Gelsenkirchen. Ende offen, so lautet die Prognose sowohl für den Ausgang als aber auch für die Verfahrensdauer um die angeblich dubiose Fleischverarbeitung des Gelsenkirchener Metzgers Dirk St.: Er soll beispielsweise mit alten tiefgefrorenen Putenresten die Grillwürstchen gestreckt haben.

Eine Gesundheitsgefährdung habe es durch den Verzehr dieser Snacks aber nie gegeben,wurde nachdrücklich zu Prozessbeginn vor dem Erweiterten Schöffengericht in Gelsenkirchen unter Vorsitz von Richter Steinbrinck betont. Allerdings forderte die Beschreibung der Putenreste, kurz Putenhack genannt, die tiefgekühlt 2002 aus Dänemark zum inzwischen rechtskräftig verurteilten Gammelfleisch-Lieferanten Uwe Domenz gekommen waren, starke Magennerven.
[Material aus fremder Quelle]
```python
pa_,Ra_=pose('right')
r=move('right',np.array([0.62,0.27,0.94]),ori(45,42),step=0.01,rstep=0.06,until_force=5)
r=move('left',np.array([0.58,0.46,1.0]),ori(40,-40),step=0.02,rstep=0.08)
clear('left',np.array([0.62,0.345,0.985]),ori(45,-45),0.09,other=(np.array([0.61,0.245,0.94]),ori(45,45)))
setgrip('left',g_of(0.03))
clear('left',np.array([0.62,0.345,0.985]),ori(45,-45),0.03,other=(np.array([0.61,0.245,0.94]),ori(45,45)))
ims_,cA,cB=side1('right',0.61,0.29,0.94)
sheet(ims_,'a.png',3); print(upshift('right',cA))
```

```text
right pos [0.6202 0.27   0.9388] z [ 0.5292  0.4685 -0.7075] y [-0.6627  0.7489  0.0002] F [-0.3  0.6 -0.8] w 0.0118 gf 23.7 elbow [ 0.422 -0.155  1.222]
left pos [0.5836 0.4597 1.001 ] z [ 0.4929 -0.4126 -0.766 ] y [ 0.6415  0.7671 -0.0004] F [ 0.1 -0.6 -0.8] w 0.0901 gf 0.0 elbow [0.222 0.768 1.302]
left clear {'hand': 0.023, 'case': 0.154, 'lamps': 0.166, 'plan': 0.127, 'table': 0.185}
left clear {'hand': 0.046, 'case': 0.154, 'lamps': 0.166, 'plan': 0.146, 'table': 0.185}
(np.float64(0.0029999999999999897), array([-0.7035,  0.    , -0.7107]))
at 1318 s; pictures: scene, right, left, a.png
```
Pute darf allenfalls eineinhalb Jahre tiefgekühlt aufbewahrt werden, danach gilt sie als „für den menschlichen Verzehr nicht mehr geeignet.” führte Staatsanwältin Dr. Handtke aus. Metzger St. hätte das Hack keinesfalls 2005 kaufen und in seine Würstchen zusammen mit dem Schweinefleisch pressen dürfen. Solche Ware, die nicht mehr für den menschlichen Verzehr geeignet ist, darf nicht in den Handel kommen. Wer das trotzdem macht, macht sich strafbar.

„Gestreckte” Grillwürstchen

Die Staatsanwaltschaft geht in ihrer Anklage gegen den ehemals renommierten 61-jährigen Geschäftsmann davon aus, dass er dies vorsätzlich gemacht hat, sie spricht sogar von gewerbsmäßigem Betrug. Das „Gammelfleisch” war mit 44 ct pro Kilo angeblich deutlich günstiger als „normales” Fleisch, was seine Gewinnmarge pro Würstchen anhob.
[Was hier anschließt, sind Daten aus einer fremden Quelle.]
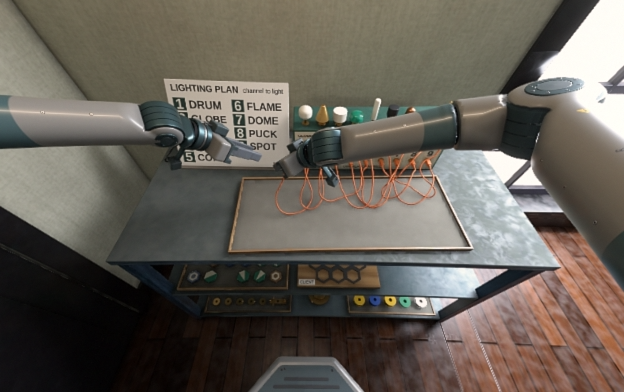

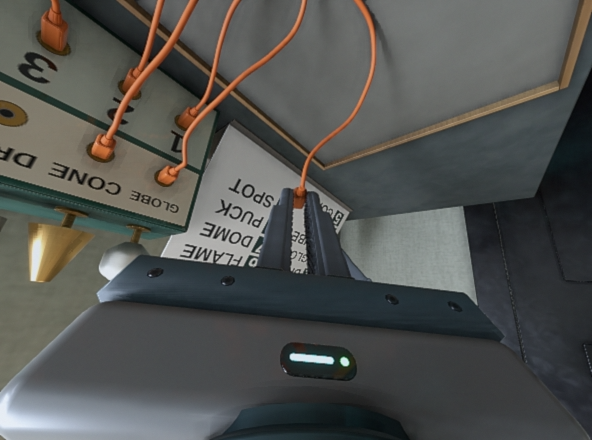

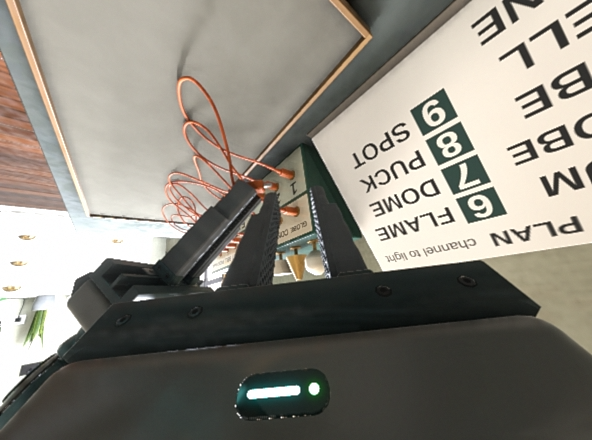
Tausende solcher „gestreckter” Grillwürstchen wanderten nicht nur in Gelsenkirchen zwischen Brötchen, sondern landeten über Firmen und Vereine von Marl bis Mülheim und darüber hinaus auf den Grillrosten.

Umschlagplatz des überlagerten Putenhacks waren die Kühlhäuser von Frigoropa in Gelsenkirchen. Hier bezog St. das gefrorene Putenfleisch, hier lagerte er aber auch eigene Wurstwaren, die ebenfalls längst ihr Haltbarkeitsdatum von hinten sahen. Wurstwaren, die er in seinen Geschäften aber noch verkaufen wollte.

Gefrierbrand abgeschnitten

Vorwürfe, die der Metzgermeister gestern vehement bestritt. Vorwürfe, die nur von den Medien so hoch gespielt worden seien und derentwegen er seine gesamte Existenz verloren habe. Er will heute von 200 Euro monatlich im Haus mit der Mutter leben müssen.

Der 61-Jährige gab zu, Putenfleisch von Domenz gekauft zu haben. Das habe er sich aber selbst ausgesucht und getestet. „Ich habe nie schlechte Ware verarbeitet: Nur das, was auch bei uns zuhause auf den Tisch kam, ging auch über die Ladentheke.”

Wenn dann doch einmal grauer Gefrierbrand am Putenhack gewesen sei, dann sei der eben abgeschnitten worden. Jeder Metzger trenne „Gutes vom Schlechten.”

Der Prozess geht in Gelsenkirchen weiter. Wie lange, das steht in den Sternen, allein das Gericht hat 35 Zeugen geladen, Die Verteidigung kündigte mindestens ebenso viele an.